In October, my friend Bob Taylor invited me up for an observing session at the Mount Lemmon SkyCenter. I'd posted many images, but had taken a series of sky exposures that for some reason weren't up to my standards. However, as a result, one of the highlights of the all-night session, of the Gegenshein clearing the pre-dawn horizon didn't make it into the blog. Shown here at left, the conical glow in the sky is not from the rising sun, but rather sunlight reflecting off dust from comets and asteroids in the plane of the solar system. Following the ecliptic path, it shoots right up towards and engulfing Jupiter, the bright object at upper right. Visible nearly all year long from a dark sky, it is especially visible in the northern hemisphere in the early Fall morning sky and the early Spring evening sky when the ecliptic makes a large angle to the horizon. And since I don't like unlabeled star fields, I've included an annotated version at right, including the outline of Mount Graham at lower left, an antenna array at bottom center, and the red-lit antennae 5 miles distant at Mount Bigelow.
So I'm glad I re-discovered these images that hadn't appeared here before. Certainly worthy of blog-inclusion!

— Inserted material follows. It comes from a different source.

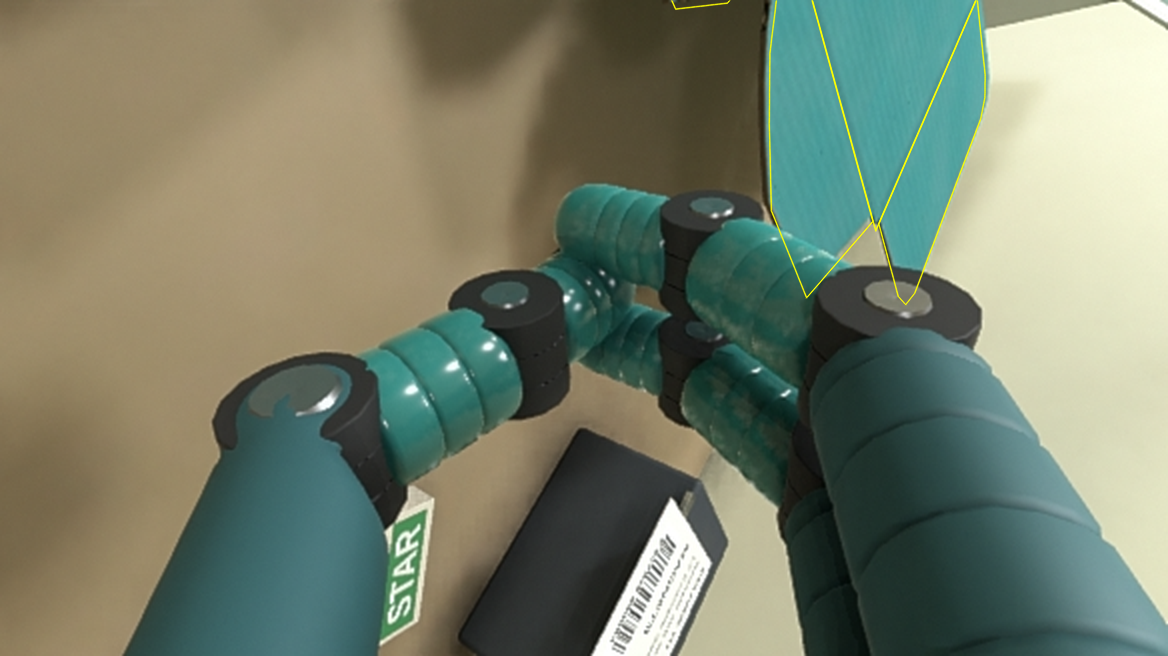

So Melinda and I celebrated my birthday yesterday, which included a surprise or two - it deserves its own post rather than an addendum to the previous entry. We agreed to meet our friend Carolyn for brunch at the Colonial Café (Pumpkin Pancakes!). We had just sat down when our waitress informed us that the person who had been sitting on our table had just bought our meal with a $50 gift card! What a birthday present! This is now the second or third time a stranger has surprised us with picking up our tab, and we've "passed it forward" and done the same, anonymously, of course (more fun that way!). After telling our waitress it was my birthday, I got another $5 off card for the next visit, so we can likely eat again for free with the remnants - how cool is that!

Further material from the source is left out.